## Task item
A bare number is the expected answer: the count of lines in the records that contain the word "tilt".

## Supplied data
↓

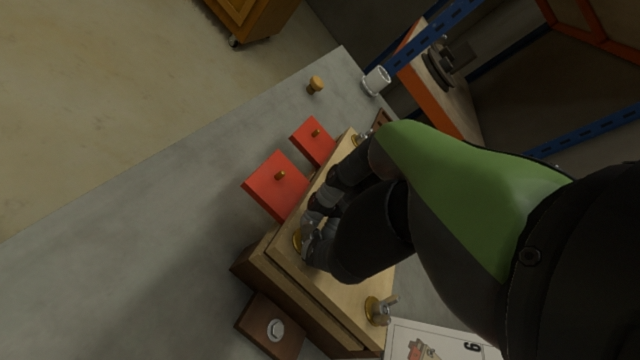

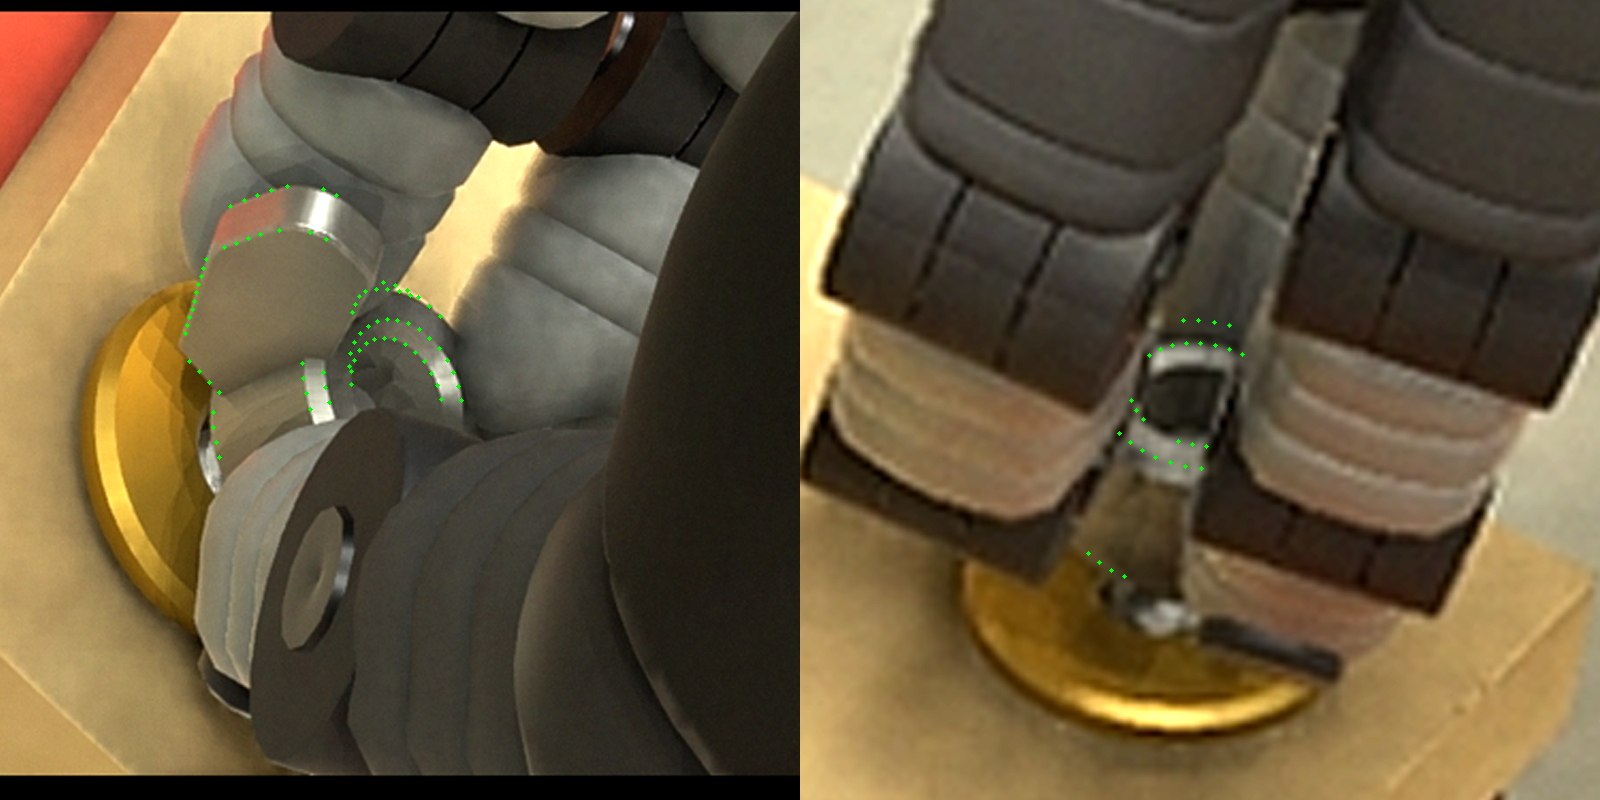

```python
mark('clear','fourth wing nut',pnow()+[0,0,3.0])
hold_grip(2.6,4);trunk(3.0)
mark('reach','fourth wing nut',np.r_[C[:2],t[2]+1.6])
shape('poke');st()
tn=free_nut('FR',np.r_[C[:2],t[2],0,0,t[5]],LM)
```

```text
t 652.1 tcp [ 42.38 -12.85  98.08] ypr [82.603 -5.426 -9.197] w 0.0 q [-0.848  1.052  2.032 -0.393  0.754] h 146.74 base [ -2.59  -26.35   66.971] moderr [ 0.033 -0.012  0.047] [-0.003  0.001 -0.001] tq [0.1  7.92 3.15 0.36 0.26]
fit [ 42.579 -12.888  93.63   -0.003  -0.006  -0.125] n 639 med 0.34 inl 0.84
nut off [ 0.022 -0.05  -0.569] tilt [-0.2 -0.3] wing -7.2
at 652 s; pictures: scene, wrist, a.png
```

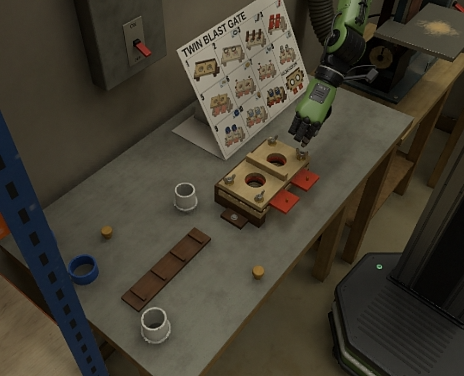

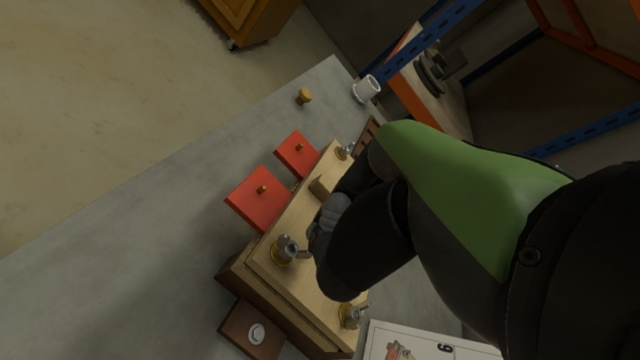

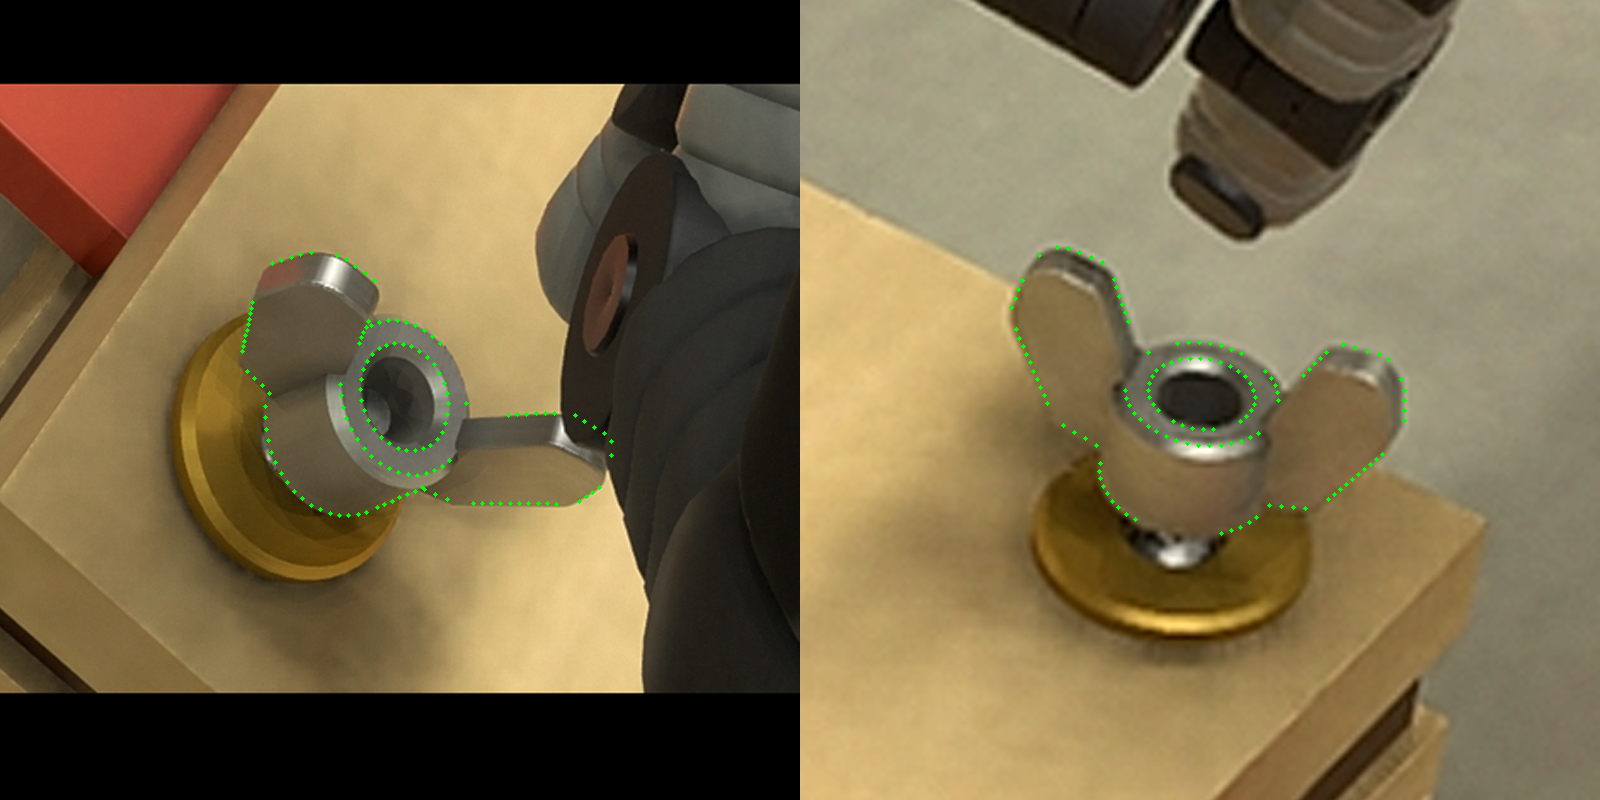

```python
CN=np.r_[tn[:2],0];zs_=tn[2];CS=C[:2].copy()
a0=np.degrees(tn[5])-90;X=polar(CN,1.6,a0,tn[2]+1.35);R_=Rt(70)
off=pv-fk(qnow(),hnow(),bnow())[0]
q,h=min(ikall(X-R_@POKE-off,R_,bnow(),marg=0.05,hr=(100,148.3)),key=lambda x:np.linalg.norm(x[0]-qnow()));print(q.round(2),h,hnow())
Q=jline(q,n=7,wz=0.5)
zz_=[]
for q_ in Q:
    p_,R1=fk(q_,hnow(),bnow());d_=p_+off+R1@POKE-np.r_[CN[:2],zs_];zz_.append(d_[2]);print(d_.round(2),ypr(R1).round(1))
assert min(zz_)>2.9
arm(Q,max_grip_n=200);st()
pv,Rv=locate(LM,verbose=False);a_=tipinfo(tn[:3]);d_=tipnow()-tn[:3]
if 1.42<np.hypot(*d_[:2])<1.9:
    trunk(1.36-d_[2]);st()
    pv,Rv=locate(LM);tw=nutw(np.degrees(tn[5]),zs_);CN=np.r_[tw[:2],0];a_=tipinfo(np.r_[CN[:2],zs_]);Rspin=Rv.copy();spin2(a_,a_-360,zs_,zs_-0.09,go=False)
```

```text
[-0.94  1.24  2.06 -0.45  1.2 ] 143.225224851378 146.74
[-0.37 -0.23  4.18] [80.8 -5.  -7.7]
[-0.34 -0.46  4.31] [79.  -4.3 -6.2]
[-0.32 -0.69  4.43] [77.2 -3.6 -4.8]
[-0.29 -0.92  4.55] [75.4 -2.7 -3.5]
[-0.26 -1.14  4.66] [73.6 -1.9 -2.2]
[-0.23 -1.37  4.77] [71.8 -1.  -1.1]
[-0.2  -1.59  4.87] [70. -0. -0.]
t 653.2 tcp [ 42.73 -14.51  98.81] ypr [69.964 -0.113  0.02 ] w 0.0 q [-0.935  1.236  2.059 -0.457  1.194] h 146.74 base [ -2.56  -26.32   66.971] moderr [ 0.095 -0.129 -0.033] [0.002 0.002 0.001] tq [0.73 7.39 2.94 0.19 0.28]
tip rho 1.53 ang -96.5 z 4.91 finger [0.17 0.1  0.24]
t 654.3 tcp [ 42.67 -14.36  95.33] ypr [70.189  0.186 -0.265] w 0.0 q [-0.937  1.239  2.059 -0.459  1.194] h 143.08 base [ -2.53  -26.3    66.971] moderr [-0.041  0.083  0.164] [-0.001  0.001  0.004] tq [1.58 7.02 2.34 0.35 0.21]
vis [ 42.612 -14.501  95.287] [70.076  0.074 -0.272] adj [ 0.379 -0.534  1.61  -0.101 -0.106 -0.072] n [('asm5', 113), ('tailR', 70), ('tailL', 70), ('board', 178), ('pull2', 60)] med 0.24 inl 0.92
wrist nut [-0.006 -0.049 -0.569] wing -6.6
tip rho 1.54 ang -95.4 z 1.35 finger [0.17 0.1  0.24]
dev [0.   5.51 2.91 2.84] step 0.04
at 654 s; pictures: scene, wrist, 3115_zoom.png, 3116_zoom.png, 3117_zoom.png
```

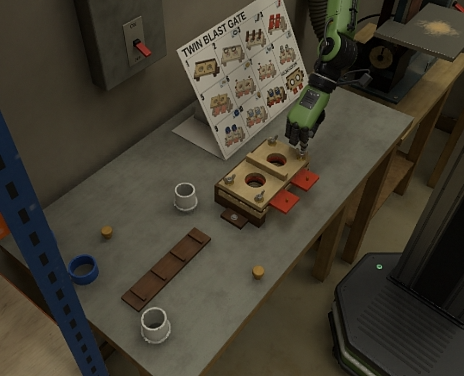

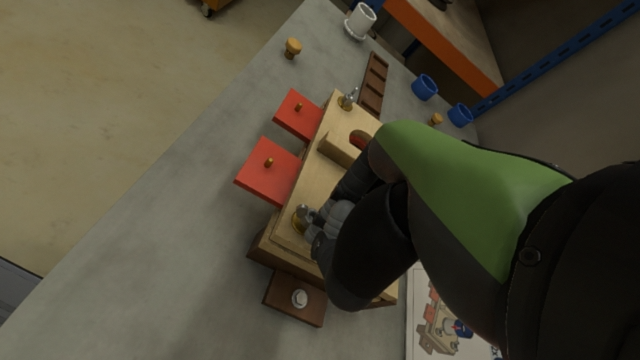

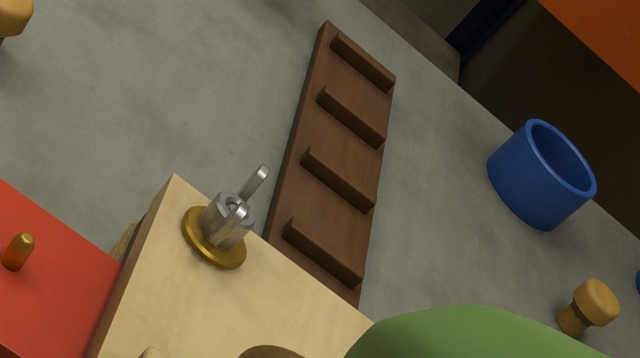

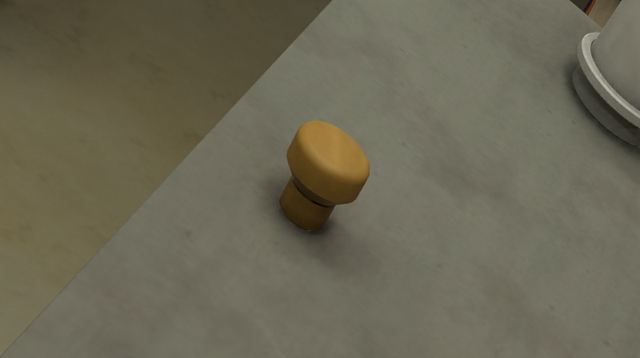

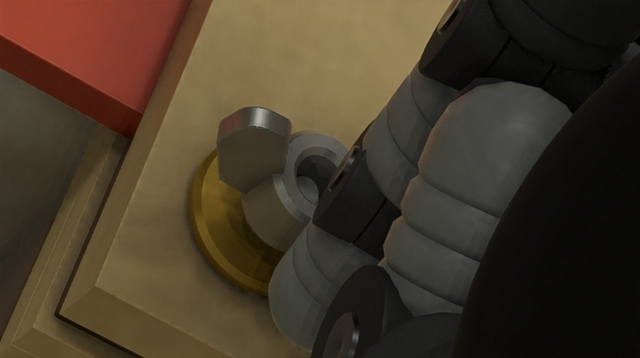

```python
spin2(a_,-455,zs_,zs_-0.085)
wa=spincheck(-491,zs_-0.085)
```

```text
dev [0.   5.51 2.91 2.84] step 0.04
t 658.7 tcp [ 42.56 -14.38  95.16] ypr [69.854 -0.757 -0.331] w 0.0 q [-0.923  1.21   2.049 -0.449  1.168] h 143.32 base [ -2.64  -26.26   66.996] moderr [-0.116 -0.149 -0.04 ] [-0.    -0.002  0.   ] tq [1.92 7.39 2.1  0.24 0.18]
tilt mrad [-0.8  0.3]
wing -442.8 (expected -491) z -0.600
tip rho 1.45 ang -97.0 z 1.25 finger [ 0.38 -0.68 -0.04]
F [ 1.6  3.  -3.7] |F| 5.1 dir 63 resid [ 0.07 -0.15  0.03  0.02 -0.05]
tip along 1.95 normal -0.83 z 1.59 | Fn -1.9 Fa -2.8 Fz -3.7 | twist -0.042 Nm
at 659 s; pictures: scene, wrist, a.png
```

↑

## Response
2